In order to portray the heavyset servant, Westover ate fatty food, avoided exercise, and gained forty pounds. To help her appear to be a person who worked long hours of wearying labor the director gave her shoes soled with fifteen pounds of lead, and had her wear a dress with five pounds of lead weights in the collar, five pounds of lead in each of the sleeve cuffs, and ten pounds of weights in the hem of her skirt.
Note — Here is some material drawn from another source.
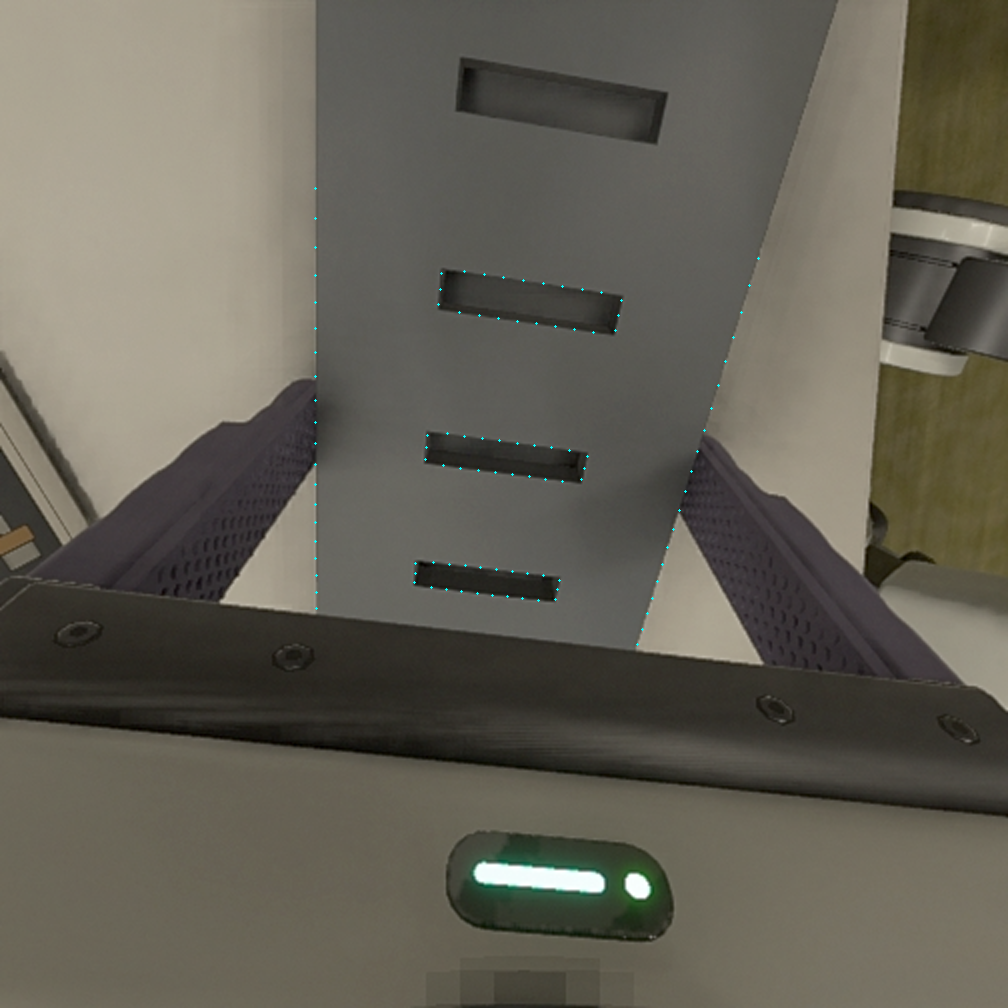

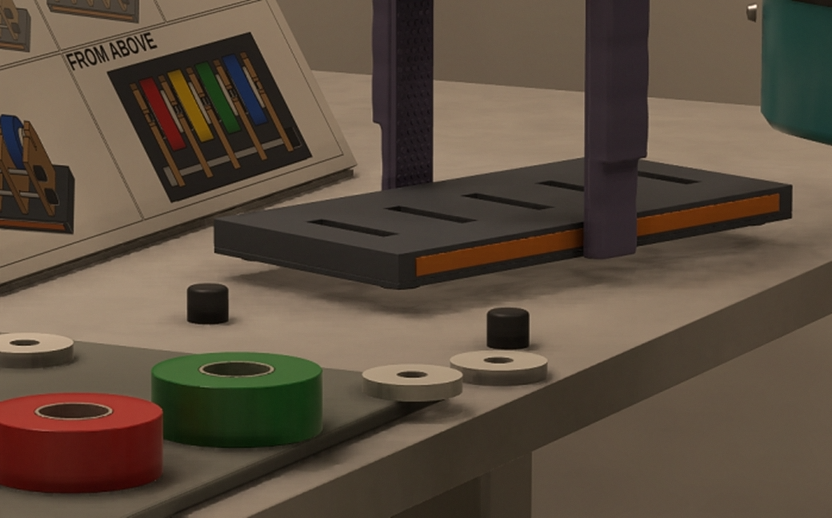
Sound engineer Ed Bernds did not have fond memories of Brenon: "So many of the silent film directors were phonies. I didn't think highly of Herbert Brenon, for instance. He was the old, imperious type of director. Lordly, demanding. There was a scene in Lummox, where Winifred Westover was supposed to be betrayed by Ben Lyon, who has gotten her pregnant. He throws some money down and she takes the money and tears it up with her teeth. Well, Brenon demanded real money! And several takes. The poor propman was going around borrowing money from the crew. It was the Imperial syndrome of silent film directors."

==Reception==
Westover received praise for her acting, with one newspaper stating: "Winifred Westover’s characterization of the buxom servant girl, whose little world has been the drab atmosphere of cheap lodging houses, shabby humanity and cruel employers, reaches heights rarely ever attained." It has at times been incorrectly reported that she was nominated for an Academy Award for Best Actress for her performance in the film. Academy Awards databases make no mention of such a nomination however.

==Preservation==
A copy of Lummox survives at the British Film Institute, and archival copies of the soundtrack are preserved at the UCLA Film & Television Archive on five discs. The film had a Movietone soundtrack, however, discs were prepared for theaters not yet wired for sound-on-film.